William Head Quarantine Station. Source: BC Archives, B-01618, 1917.

A CLC man stands on the wharf of William Head with his kit bag, 1917. Image B-01618 courtesy of the Royal BC Museum and Archives.

William Head Station became an important facility to manage the “uncleanliness” of Chinatown; those who had diseases like leprosy were quickly annexed to the station and abandoned on D’Arcy Island. With several thousand Chinese milling about a scant 14km from Victoria, waiting for ships to take them back to China, tensions ran high and discipline was swift. When a local Victoria baker helped smuggle a Chinese man out of William Head, both were quickly arrested. While the local man was acquitted of his charges, the man he helped escape was sent back to William Head and placed on the next ship back to China.[7]

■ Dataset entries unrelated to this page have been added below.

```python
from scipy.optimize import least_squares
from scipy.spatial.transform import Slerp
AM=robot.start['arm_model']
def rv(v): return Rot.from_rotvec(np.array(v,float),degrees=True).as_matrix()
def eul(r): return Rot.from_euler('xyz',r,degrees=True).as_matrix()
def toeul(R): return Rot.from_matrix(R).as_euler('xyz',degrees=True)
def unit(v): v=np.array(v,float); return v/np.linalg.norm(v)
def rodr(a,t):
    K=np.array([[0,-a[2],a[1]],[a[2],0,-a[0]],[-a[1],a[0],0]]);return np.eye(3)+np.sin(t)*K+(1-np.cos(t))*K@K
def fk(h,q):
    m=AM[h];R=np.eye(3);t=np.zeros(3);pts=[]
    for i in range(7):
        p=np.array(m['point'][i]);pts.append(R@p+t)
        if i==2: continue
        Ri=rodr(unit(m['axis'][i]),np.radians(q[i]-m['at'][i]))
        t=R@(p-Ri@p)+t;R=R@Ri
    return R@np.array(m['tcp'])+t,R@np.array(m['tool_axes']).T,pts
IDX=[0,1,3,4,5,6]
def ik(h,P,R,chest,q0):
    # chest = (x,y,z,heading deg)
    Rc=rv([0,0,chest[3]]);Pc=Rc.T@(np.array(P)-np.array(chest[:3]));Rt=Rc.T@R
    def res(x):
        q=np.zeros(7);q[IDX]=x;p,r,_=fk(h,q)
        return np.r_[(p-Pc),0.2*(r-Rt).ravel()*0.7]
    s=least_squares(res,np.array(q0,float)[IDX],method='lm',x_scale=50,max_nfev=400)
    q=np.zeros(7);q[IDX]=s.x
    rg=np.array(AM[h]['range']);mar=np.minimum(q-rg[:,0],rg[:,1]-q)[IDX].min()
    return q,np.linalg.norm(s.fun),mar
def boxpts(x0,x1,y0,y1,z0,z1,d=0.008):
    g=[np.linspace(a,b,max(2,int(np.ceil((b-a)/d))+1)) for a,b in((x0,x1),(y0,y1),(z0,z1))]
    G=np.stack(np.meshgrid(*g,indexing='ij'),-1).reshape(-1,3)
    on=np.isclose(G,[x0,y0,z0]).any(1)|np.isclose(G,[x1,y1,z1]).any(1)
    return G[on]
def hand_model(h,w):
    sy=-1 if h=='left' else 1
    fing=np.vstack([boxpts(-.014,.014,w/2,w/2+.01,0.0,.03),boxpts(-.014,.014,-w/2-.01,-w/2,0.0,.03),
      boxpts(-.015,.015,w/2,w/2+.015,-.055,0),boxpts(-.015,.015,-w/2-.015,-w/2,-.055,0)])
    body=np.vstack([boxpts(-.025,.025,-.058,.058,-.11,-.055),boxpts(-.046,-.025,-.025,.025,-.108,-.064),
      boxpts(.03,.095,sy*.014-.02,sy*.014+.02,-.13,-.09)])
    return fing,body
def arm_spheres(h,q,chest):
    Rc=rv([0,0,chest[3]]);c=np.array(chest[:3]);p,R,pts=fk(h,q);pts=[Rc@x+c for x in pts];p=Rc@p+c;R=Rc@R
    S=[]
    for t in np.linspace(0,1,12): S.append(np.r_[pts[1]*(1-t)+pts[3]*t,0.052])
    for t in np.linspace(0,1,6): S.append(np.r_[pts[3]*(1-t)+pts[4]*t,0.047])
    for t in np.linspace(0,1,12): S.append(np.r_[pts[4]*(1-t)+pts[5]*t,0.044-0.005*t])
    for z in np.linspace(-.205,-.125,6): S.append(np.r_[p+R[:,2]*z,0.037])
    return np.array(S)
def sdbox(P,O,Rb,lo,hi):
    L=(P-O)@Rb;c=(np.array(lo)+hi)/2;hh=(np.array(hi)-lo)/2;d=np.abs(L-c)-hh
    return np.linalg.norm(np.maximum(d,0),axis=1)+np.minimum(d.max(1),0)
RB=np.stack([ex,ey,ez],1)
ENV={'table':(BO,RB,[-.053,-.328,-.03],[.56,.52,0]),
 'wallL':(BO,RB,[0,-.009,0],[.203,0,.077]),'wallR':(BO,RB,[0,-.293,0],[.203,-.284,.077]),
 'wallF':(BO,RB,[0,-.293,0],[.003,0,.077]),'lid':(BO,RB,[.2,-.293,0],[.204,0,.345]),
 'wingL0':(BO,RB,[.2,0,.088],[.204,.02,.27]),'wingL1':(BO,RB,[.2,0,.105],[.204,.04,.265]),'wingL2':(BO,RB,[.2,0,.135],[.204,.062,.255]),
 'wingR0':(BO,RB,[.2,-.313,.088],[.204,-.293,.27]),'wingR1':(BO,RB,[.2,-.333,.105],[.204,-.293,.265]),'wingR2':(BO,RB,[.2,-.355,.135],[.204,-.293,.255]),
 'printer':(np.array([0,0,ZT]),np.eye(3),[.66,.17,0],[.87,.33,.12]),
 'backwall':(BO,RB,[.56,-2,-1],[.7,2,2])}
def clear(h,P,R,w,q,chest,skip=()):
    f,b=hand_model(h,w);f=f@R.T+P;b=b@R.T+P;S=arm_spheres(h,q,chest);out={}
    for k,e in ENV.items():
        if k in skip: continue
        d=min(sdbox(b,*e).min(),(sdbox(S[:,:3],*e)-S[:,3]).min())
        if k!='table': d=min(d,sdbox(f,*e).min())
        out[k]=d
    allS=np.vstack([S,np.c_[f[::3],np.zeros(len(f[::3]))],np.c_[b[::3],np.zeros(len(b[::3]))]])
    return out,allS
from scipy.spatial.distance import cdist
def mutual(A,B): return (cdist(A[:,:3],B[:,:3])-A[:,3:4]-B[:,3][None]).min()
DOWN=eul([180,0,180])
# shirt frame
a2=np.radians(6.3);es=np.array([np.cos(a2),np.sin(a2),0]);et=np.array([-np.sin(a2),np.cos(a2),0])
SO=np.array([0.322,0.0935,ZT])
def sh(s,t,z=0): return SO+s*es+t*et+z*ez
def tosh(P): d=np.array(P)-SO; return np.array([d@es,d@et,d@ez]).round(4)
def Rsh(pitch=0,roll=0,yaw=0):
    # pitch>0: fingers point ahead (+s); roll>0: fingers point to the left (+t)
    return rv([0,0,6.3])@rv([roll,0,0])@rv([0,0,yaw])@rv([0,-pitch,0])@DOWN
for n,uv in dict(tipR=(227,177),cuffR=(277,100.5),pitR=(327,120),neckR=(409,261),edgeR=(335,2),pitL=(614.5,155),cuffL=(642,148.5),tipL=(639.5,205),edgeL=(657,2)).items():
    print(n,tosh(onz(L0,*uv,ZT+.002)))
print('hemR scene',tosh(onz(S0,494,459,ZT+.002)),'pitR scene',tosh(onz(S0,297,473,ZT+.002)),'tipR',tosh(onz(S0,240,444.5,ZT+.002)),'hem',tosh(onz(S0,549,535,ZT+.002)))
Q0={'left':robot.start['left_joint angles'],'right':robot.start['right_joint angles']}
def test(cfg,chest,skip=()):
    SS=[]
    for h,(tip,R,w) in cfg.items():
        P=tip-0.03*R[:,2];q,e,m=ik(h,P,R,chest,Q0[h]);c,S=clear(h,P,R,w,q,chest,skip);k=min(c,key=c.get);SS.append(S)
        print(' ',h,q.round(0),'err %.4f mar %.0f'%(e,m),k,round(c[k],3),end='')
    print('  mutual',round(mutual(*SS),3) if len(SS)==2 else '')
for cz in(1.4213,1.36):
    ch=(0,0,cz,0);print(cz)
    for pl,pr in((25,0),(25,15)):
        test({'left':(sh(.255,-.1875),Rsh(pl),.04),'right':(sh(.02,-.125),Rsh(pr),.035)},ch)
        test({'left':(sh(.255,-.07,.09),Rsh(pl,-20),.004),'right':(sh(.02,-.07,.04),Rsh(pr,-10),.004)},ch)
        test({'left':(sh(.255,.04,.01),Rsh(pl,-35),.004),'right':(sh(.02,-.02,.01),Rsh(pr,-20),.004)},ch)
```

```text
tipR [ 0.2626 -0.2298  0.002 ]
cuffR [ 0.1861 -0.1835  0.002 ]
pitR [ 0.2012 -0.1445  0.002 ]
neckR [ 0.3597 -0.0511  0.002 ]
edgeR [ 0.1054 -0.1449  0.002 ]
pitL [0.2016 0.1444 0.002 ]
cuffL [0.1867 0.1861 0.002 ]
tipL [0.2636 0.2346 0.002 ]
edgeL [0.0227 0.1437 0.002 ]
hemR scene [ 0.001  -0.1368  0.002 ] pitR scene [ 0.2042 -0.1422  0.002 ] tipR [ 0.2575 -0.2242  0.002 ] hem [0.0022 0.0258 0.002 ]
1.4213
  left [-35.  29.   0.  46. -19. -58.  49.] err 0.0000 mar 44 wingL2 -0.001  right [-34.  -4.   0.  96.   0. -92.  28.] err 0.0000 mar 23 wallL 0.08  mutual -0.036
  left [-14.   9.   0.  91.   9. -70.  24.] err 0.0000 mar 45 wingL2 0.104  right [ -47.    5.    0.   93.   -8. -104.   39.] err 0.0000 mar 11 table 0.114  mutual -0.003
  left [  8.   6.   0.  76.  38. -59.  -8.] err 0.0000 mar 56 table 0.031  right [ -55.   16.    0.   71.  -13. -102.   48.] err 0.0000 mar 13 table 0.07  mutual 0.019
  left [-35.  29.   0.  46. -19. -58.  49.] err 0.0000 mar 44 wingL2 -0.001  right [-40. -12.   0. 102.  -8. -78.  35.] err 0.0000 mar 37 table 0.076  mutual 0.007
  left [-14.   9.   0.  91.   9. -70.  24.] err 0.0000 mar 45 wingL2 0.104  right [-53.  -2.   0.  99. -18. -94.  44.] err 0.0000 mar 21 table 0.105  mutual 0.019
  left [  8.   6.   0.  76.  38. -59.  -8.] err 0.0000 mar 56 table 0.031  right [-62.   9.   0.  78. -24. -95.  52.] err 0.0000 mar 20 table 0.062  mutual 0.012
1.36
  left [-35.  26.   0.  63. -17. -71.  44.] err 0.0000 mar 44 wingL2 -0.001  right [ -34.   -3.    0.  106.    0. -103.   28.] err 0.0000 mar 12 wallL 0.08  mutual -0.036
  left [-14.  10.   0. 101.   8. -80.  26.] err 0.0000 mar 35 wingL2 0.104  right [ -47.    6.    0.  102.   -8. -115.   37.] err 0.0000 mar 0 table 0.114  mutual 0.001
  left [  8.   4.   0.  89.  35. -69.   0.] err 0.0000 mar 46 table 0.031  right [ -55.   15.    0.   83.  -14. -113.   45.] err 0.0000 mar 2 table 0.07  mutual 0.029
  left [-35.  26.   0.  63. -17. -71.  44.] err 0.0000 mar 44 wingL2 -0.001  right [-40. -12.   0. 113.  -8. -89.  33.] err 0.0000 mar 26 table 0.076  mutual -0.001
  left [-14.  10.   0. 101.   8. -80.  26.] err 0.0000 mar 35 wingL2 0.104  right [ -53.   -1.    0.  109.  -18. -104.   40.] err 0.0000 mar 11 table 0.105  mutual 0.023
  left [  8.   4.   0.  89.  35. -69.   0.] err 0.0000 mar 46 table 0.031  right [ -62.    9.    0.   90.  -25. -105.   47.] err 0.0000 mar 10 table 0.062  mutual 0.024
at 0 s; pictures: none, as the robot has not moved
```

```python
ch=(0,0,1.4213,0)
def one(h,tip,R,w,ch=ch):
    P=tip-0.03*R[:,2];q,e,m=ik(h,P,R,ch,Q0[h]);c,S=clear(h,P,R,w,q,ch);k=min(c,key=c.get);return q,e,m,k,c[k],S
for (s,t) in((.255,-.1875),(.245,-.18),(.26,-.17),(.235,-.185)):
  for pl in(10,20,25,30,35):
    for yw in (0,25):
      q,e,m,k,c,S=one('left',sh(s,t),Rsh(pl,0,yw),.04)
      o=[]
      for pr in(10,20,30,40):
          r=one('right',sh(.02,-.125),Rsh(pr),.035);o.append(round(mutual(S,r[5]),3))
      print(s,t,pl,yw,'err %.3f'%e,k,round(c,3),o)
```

During its time of active service during the war, William Head was more like a prison than a quarantine station. Highlighting the worst aspects of racial discrimination, it did everything it could to keep the Chinese held there far from Canadian society, but it also kept most of the operation a tight secret. While the official reason was to keep the Germans from getting wind of Britain’s plan, secrecy was also necessary to keep BC’s white population calm.

The staion’s war effort involvement ended abruptly; a small note in the 1920 Annual Report for William Head states simply that “On April 4th the last of the Chinese Coolies embarked for China on the SS “Bessie Dollar,” and the Coolie Camp was dismantled and finally closed on April 17th.[8]

Dr. Geoffrey Bird, War Memories Across Canada Project (Royal Roads University, Victoria BC), accessed November, 2016.

Footnotes:

[1] Peter Johnson, Quarantined: Life and Death at William Head Station, 1872-1959 (Victoria: Heritage House Publishing Company, Ltd., 2013), p.9-10.

[2] Xu Guoqi, Strangers on the Western Front: Chinese Workers in the Great War (Cambridge: Harvard University Press, 2011), p.56.

[3] “Quarantine was hell at William Head; Chinese men recruited by Britain for ‘non-combatant’ roles in First World War,” Times-Colonist, May 29 2016, Islander section, D4.

[4] Johnson, Quarantined, p.152.

[5] BC Archives, Series GR-2005 – Canada Dept. of Agriculture. William Head Quarantine Station, Annual Report 1917.

[6] Johnson, Quarantined, p.155.

[7] Ibid, p.155-6.

[8] BC Archives, Series GR-2005 – Canada Dept. of Agriculture. William Head Quarantine Station, Annual Report 1917.